Nothing to gain from violence

17 October 2011 06:50 pm

 Violence is not the answer to cleaning the grime on the white collar and burning vehicles and property spans nothing. On the contrary, it only widens the gulf between the wealthy and the indigent and places the middle class square in the way of the rage. Indeed, one does not cavil over the need for the economic infrastructures to revisit their policies and their raison d’etre. You cannot have the capacity to antagonise 99 per cent of the world and generate so much hostility across continents simultaneously without having done something wrong and done it with an arrogance and indifference and done it over a period of time. But, is this (intimidation the solution?
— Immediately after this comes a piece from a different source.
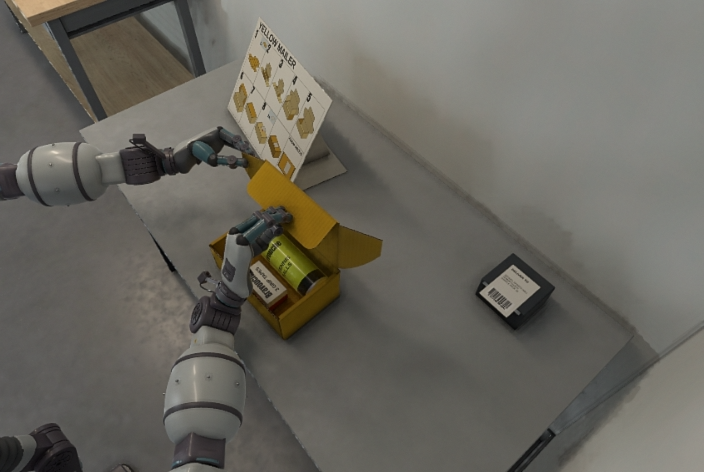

 The UN agency IFAD had marked 2015 as the cutoff year for the halving of the world’s population that lived below the poverty line. Poverty, as an institution, was to be drastically cut down. Instead, it seems to have grown rapidly and the mirage of emerging markets is actually projected at the cost of a marginalized majority of the population. Nations like India and China, the new fiscal powers, obtain their liquidity from 15% of the population with the rest stranded midstream between half baked education and the spectre of unemployment. The seething mass of humanity that is thus deprived in the age of technology and grasping possessiveness is now expressing a rage against those it feels exploits them. In a rather Churchillian fashion never have so few had so much and left so little. There is little doubt that targeting banks and financial edifices is very tempting especially when it is linked inexorably to the anguish of the taxpayer. That very word creates such a sense of injury that it is easy to get people to come out on the roads and bloat the ranks of the outraged.
But, at what cost? Once the violence escalates the cost of rebuilding will inevitably be passed on to the same taxpayer. The more the damage to public property the higher the cost. This is why Occupy is taking an issue of unquestioning importance and then allowing it to get out of hand rather than mould it into a forum of world opinion. As the stakes are raised, and law and order become a problem, those who are hurt and wounded and even killed will be the poor, not the banker, not the wealthy, not the financiers and the moneylords but the man on the street.Being populist does not extend any group the right to encourage destruction. Burning a car is not a symbol of the repressed. And the sooner that message went out the more likely it will be that the global financial infrastructure might find itself accountable. So long as violence is the texture of this protest no changes will occur.